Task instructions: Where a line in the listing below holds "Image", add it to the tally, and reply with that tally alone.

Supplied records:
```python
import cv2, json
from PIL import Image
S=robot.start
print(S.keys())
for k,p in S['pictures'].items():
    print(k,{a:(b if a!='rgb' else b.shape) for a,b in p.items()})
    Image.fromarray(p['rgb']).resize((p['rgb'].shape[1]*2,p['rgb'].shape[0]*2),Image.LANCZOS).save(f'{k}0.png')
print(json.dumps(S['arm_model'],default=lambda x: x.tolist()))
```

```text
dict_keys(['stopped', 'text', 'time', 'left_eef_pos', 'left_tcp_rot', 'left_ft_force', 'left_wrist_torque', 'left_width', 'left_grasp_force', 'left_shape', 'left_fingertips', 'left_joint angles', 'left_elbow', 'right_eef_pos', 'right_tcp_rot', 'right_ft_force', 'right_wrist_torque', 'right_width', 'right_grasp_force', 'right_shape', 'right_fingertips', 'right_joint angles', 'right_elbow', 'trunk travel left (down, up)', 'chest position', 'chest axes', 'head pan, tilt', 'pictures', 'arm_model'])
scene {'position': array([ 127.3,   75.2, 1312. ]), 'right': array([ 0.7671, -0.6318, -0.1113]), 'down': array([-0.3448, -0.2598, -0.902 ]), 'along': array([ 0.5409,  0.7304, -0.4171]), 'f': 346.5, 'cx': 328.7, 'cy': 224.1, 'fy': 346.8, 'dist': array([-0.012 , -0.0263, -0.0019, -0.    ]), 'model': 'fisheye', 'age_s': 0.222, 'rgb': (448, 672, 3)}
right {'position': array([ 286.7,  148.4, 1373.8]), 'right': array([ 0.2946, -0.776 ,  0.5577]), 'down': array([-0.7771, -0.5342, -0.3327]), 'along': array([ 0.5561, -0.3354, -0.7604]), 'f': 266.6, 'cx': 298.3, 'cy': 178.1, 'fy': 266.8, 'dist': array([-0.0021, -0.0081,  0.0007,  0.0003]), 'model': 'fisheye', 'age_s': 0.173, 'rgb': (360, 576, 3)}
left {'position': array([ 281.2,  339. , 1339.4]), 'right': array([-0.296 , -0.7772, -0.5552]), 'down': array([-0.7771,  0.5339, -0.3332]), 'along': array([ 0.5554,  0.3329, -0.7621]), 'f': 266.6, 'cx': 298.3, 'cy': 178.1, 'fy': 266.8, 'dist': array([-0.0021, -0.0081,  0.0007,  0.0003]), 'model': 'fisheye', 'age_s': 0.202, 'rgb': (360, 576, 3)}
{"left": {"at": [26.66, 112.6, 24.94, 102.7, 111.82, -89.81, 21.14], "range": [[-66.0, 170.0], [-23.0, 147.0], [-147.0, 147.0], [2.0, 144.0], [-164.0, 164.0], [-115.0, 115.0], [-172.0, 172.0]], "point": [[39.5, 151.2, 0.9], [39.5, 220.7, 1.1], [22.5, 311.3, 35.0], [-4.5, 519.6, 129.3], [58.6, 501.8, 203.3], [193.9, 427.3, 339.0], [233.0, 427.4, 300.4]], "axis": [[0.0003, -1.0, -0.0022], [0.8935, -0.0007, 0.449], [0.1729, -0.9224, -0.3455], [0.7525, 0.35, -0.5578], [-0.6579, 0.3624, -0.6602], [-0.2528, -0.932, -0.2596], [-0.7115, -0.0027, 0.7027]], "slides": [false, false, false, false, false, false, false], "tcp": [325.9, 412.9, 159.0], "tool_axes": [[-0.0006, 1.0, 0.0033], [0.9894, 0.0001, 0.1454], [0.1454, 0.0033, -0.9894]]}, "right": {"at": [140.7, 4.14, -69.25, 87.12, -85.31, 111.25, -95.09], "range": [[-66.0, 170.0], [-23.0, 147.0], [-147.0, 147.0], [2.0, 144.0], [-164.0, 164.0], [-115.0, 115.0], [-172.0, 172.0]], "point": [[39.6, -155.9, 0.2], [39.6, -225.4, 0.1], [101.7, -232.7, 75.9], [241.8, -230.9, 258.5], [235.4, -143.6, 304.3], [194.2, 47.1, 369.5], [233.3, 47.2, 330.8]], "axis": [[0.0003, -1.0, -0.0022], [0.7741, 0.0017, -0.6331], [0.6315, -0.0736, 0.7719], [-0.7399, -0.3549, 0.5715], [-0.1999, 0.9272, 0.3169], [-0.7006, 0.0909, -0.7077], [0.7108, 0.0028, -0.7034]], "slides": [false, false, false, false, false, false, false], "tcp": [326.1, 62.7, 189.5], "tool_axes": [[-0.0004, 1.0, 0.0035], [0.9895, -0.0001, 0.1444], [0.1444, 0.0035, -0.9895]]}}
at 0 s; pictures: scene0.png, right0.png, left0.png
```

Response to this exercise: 2